Id. We were careful to note that the competitor was killed before the trial
when, after defaulting on a loan from an unregulated segment of the financial
industry, he was killed in an “accident”. See id., 1989 Tax Ct. Memo LEXIS, at
*18 n.6. (Brooklyn was apparently rough before it became hip.)
6
“Since Jewell was
decided in 1976, every circuit—with the exception of the D.C. Circuit—has
adopted its central holding. Indeed, many colloquially refer to the deliberate
ignorance instruction as the `Jewell instruction.” United States v. Heredia,
483 F.3d 913, 918 (9th Cir. 2007) (en banc).
7
The instruction
allowed the jury to find that the government met its burden if “the defendant
was not actually awarethat there was marijuana in the vehicle he was driving
when he entered the United States his ignorance in that regard was solely and
entirely a result of his having made a conscious purpose to disregard the
nature of that which was in the vehicle, with a conscious purpose to avoid
learning the truth.”
8
“To act `knowingly'
*** is not necessarily to act only with positive knowledge, but also to act
with an awareness of the high probability of the existence of the fact in
question.” United States v. Jewell, 532 F.2d 697, 700 (1976).
9
See, e.g., United
States v. Stadtmauer, 620 F.3d 238, 257 [106 AFTR 2d 2010-6206] (3d Cir. 2010);
United States v. Sdoulam, 398 F.3d 981, 993 n.8 (8th Cir. 2005); United States
v. Jaffe, 387 F.3d 677, 681 (7th Cir. 2004); United States v. Espinoza, 244
F.3d 1234, 1242 (10th Cir. 2001); United States v.
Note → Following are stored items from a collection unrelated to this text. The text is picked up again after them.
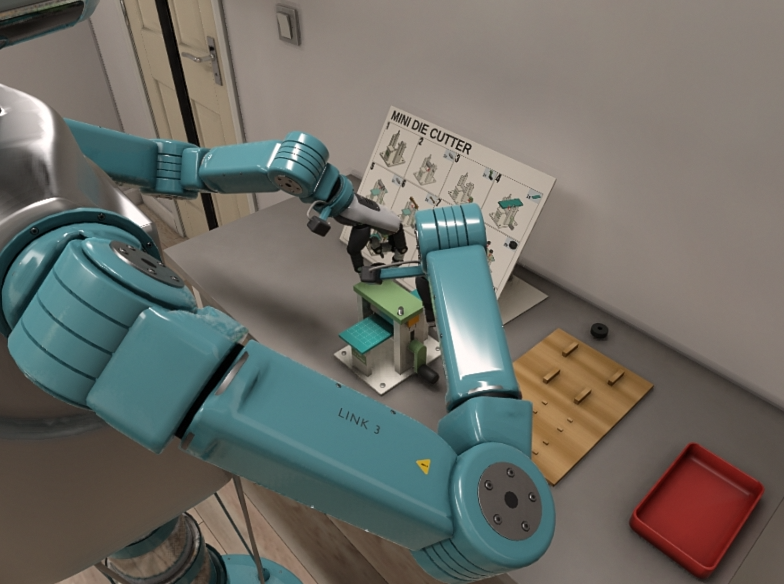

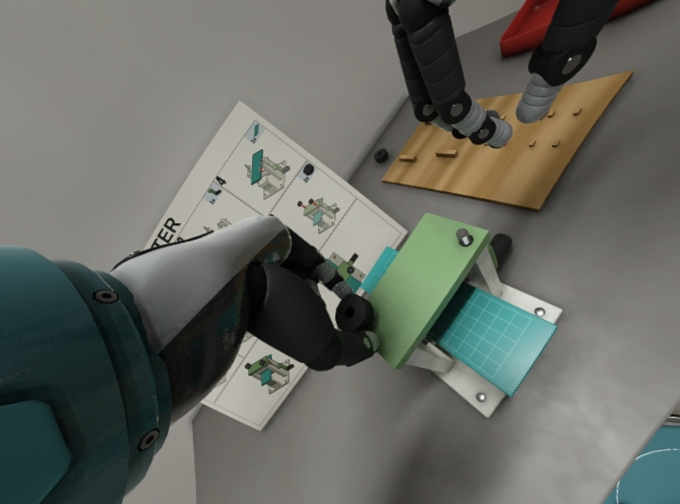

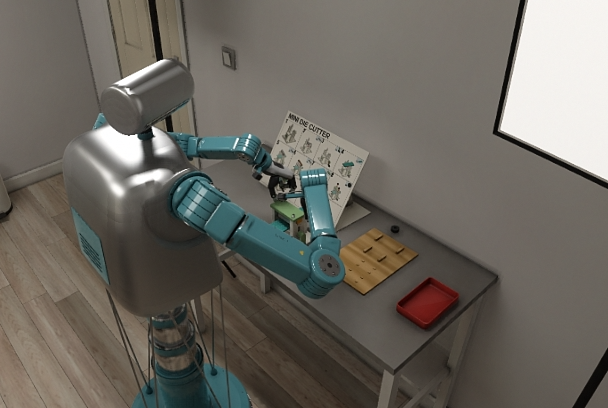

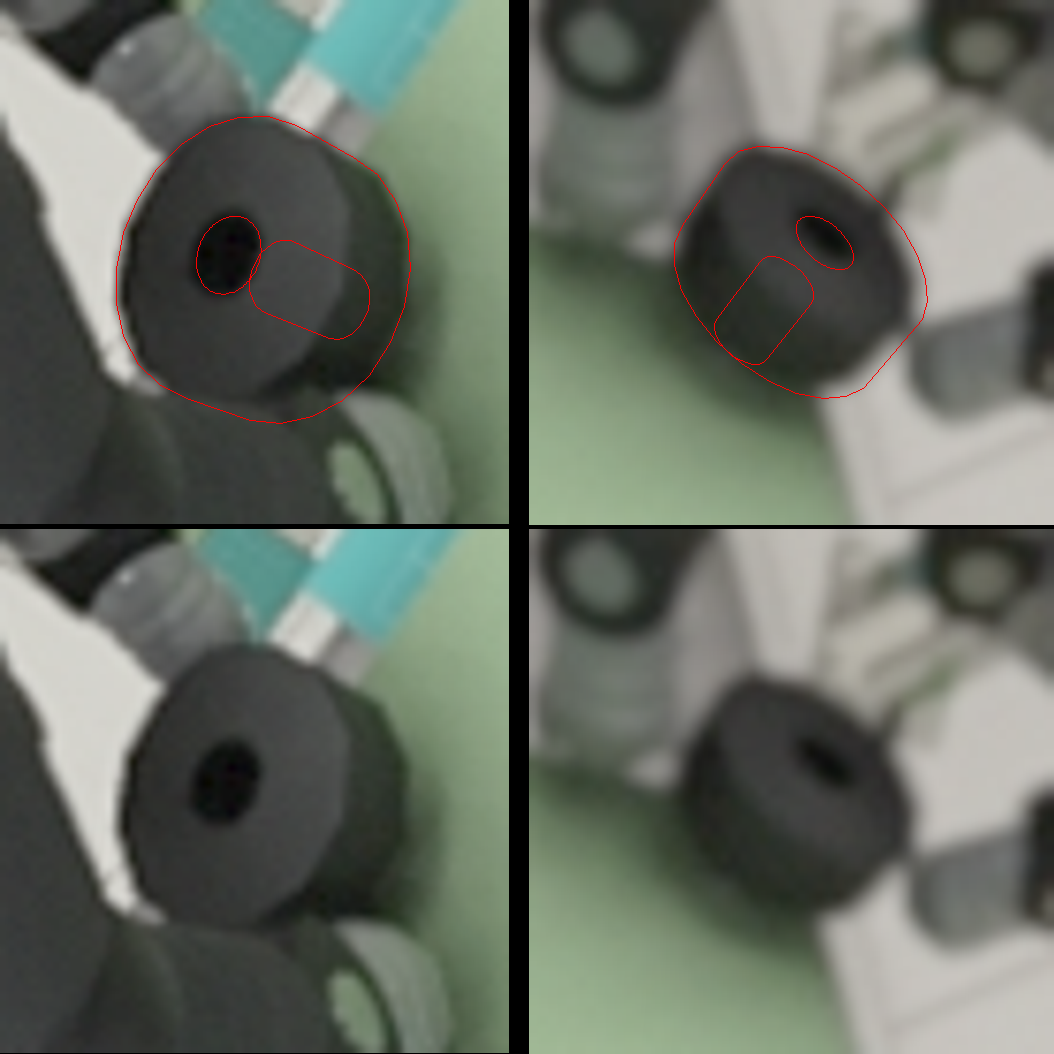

Scott, 159 F.3d 916, 922
(5th Cir. 1998).
10
See, e.g., United
States v. Puche, 350 F.3d 1137, 1148-49 (11th Cir. 2003); United States v.
Willis, 277 F.3d 1026, 1031 [89 AFTR 2d 2002-627]-32 (8th Cir. 2002); United
States v. Delreal-Ordones, 213 F.3d 1263, 1268-69 (10th Cir. 2000); United
States v. Pac. Hide & Fur Depot, Inc., 768 F.2d 1096, 1098 (9th Cir. 1985).
11
The relevant part of
the jury instruction read as follows: “You may find that the defendant acted
knowingly if you find beyond a reasonable doubt that the defendant was aware of
a high probability that drugs were in the vehicle driven by the defendant and
deliberately avoided learning the truth.” Heredia, 483 F.3d at 917.